Uitspraak
1.Geding in cassatie
2.Beoordeling van de schriftuur en de ontvankelijkheid van het beroep
3.Beslissing
8 juli 2014.
Hoge Raad
In deze zaak heeft de Hoge Raad op 8 juli 2014 uitspraak gedaan in het cassatieberoep van een verdachte tegen een arrest van het Gerechtshof Arnhem-Leeuwarden, dat op 17 mei 2013 was gewezen. De verdachte, geboren in 1964, had beroep in cassatie ingesteld via zijn advocaat, mr. L. de Leon. De Advocaat-Generaal E.J. Hofstee had geconcludeerd tot vernietiging van de bestreden uitspraak, maar alleen voor wat betreft de beslissingen met betrekking tot feit 5, en had verwerping van het beroep voor het overige voorgesteld.
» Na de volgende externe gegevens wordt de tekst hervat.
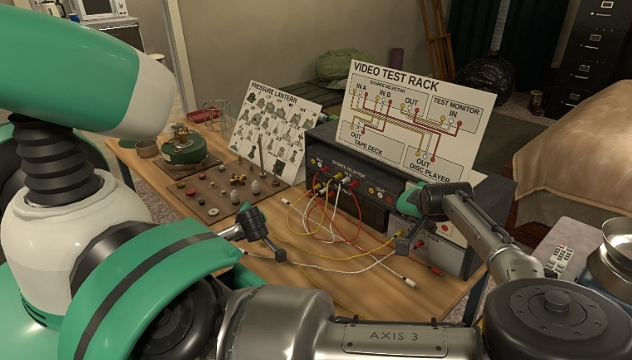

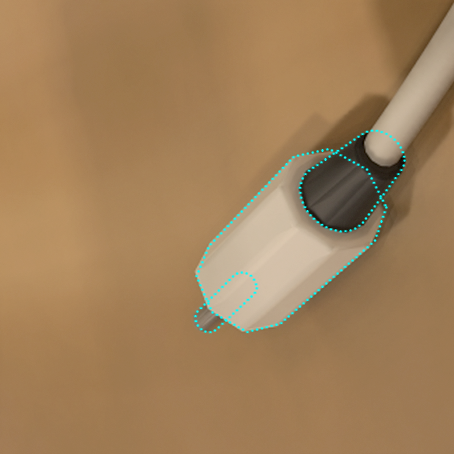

De Hoge Raad heeft in zijn beoordeling vastgesteld dat voor onderzoek door de cassatierechter alleen middelen van cassatie in aanmerking komen die voldoen aan de wettelijke vereisten. Dit houdt in dat er een stellige en duidelijke klacht moet zijn over de schending van een rechtsregel of het verzuim van een toepasselijk vormvoorschrift door de rechter die de bestreden uitspraak heeft gedaan. De Hoge Raad oordeelde dat de schriftuur van de verdachte niet aan deze vereisten voldeed.
Daarom heeft de Hoge Raad, in overeenstemming met artikel 80a van de Wet op de rechterlijke organisatie, het beroep van de verdachte niet-ontvankelijk verklaard. Dit arrest is gewezen door de vice-president A.J.A. van Dorst, samen met de raadsheren J. de Hullu en V. van den Brink, en is uitgesproken ter openbare terechtzitting.